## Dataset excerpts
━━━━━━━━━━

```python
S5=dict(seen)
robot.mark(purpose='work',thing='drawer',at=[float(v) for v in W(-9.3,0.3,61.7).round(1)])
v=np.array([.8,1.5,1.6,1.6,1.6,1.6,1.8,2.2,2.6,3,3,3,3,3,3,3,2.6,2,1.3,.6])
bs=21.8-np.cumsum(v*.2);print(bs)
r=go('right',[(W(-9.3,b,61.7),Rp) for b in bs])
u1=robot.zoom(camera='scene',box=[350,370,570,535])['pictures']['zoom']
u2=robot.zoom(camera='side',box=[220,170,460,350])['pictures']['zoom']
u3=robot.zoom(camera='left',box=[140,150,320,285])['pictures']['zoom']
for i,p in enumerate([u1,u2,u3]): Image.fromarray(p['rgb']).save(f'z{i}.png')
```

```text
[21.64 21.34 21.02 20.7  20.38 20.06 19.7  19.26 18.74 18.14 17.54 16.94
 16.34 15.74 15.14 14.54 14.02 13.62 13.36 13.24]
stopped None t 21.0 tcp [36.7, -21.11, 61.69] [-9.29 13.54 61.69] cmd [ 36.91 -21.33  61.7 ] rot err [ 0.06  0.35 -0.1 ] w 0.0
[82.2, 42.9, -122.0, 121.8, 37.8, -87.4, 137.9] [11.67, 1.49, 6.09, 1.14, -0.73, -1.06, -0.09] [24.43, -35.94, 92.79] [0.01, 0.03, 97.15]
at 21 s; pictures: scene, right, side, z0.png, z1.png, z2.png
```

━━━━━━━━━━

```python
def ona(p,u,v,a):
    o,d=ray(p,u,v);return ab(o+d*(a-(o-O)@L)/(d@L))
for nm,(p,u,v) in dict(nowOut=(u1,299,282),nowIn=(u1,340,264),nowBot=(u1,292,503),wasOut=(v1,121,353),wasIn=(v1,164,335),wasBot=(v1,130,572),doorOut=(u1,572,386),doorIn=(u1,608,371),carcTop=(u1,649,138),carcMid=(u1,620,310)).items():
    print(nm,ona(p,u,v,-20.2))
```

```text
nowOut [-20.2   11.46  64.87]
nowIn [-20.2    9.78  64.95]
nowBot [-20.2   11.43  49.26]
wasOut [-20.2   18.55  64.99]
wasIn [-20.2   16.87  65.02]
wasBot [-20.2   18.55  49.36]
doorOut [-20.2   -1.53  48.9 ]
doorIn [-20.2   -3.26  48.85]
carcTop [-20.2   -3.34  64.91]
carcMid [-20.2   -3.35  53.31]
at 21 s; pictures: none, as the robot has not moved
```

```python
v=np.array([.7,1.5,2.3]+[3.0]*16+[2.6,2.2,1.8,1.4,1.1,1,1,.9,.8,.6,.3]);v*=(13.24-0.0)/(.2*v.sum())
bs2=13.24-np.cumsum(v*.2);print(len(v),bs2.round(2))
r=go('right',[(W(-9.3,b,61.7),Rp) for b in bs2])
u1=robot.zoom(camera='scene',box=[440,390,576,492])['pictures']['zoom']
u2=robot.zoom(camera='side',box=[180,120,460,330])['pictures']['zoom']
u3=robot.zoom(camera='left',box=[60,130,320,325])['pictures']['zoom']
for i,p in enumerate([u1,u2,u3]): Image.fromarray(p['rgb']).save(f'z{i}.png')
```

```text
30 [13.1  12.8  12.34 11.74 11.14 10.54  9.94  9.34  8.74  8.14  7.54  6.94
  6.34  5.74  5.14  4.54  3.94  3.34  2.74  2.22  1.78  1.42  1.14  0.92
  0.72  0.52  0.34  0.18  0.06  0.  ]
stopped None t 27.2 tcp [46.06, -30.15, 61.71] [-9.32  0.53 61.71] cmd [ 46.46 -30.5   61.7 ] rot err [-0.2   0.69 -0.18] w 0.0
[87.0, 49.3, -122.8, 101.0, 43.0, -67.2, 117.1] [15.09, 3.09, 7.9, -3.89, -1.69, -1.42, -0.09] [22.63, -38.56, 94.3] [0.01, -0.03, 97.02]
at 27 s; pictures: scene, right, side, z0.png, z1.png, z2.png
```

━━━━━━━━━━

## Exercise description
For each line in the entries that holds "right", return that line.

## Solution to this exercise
r=go('right',[(W(-9.3,b,61.7),Rp) for b in bs])
at 21 s; pictures: scene, right, side, z0.png, z1.png, z2.png
r=go('right',[(W(-9.3,b,61.7),Rp) for b in bs2])
at 27 s; pictures: scene, right, side, z0.png, z1.png, z2.png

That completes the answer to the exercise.